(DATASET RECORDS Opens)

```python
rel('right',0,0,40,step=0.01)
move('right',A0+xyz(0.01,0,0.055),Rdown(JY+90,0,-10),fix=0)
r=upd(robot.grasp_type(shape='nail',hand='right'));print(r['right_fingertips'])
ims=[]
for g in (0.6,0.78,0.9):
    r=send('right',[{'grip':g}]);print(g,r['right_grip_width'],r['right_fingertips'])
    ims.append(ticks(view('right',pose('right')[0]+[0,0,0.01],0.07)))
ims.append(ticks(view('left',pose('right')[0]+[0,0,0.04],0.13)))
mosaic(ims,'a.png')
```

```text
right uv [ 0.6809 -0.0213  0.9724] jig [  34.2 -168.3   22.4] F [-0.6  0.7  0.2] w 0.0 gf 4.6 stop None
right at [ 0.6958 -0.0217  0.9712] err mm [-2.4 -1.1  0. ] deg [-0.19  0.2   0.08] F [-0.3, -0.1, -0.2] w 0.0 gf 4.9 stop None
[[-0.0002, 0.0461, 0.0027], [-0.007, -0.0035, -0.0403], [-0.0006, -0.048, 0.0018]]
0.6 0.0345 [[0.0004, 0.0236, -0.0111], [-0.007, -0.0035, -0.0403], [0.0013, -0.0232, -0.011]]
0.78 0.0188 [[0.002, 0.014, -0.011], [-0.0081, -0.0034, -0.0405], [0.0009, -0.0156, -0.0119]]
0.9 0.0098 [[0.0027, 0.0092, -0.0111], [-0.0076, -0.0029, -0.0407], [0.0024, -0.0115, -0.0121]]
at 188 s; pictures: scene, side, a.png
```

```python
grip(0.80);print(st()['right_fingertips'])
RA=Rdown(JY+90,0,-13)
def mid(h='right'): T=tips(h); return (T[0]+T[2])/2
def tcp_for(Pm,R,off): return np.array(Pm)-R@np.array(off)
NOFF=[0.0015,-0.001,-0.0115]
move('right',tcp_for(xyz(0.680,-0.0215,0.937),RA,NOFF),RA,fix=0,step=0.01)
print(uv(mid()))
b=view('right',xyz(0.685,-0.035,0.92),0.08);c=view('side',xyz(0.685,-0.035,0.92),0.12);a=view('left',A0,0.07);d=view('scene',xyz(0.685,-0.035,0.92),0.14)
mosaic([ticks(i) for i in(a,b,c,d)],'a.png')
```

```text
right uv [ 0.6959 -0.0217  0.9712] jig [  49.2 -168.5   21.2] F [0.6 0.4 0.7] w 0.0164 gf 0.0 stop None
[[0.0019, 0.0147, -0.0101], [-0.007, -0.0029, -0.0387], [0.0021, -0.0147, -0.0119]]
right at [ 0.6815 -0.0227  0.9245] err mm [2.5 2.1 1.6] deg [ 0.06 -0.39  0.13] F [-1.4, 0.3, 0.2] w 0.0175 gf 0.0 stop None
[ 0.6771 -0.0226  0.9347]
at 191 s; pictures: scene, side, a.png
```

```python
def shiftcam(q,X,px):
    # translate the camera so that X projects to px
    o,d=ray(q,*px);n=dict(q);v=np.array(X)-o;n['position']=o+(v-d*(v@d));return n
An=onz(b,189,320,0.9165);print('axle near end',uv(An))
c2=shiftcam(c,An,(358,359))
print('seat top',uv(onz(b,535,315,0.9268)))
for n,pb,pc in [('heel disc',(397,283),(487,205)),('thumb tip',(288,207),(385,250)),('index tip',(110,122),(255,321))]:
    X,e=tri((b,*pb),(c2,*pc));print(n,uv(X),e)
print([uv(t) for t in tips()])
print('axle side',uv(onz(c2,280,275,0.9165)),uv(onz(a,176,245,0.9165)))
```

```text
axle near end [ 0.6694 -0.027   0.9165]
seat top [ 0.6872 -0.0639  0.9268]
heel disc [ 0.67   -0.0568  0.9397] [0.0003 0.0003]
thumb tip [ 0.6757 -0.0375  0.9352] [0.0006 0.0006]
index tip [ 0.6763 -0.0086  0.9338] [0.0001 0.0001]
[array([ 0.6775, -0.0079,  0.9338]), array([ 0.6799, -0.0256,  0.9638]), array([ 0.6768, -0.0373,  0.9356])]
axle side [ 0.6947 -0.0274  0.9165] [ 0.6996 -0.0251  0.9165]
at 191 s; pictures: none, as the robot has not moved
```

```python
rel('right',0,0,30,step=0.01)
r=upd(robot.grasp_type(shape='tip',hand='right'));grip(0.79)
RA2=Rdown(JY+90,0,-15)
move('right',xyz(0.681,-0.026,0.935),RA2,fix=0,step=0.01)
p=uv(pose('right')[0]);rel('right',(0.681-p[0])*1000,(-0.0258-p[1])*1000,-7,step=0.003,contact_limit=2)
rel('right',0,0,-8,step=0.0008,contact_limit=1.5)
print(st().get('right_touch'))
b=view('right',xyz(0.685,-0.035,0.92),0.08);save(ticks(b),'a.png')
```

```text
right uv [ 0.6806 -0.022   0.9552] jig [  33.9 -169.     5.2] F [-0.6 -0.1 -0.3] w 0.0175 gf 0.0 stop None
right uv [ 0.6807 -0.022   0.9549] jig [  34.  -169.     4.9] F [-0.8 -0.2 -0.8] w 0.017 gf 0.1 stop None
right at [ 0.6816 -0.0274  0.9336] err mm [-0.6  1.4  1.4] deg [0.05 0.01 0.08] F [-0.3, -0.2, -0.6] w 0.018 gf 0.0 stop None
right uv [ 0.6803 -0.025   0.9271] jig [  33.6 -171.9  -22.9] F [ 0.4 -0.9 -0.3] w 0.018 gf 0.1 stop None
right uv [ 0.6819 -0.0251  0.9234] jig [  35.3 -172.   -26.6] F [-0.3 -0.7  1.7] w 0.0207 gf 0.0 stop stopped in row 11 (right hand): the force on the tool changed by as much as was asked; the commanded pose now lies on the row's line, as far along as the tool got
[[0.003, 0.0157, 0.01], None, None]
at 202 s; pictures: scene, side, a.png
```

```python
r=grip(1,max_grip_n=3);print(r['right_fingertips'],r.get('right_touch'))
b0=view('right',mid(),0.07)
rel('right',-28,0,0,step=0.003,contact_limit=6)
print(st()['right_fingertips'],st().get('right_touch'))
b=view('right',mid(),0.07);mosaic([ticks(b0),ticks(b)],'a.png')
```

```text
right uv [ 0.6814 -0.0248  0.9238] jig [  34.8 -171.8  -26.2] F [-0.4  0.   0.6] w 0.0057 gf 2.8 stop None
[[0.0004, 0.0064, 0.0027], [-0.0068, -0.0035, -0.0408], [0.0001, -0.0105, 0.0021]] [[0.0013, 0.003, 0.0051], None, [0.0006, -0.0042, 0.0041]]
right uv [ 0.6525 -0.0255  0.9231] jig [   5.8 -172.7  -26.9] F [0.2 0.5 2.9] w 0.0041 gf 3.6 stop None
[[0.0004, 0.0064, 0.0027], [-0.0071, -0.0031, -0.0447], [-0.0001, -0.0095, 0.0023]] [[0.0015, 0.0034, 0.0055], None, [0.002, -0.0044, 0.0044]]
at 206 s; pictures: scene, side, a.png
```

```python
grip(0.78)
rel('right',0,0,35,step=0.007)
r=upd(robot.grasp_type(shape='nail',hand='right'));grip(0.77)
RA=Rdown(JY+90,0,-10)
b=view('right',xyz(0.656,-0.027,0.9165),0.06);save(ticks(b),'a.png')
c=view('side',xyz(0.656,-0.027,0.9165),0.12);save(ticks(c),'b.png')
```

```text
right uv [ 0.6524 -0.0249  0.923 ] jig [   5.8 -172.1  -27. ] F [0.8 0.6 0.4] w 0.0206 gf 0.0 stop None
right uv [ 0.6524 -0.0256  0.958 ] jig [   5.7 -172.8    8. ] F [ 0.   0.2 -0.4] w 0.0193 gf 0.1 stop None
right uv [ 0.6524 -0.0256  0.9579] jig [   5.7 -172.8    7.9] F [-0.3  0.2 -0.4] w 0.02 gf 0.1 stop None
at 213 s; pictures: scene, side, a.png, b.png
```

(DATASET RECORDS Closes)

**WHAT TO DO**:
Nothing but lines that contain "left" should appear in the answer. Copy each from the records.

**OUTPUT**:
ims.append(ticks(view('left',pose('right')[0]+[0,0,0.04],0.13)))
b=view('right',xyz(0.685,-0.035,0.92),0.08);c=view('side',xyz(0.685,-0.035,0.92),0.12);a=view('left',A0,0.07);d=view('scene',xyz(0.685,-0.035,0.92),0.14)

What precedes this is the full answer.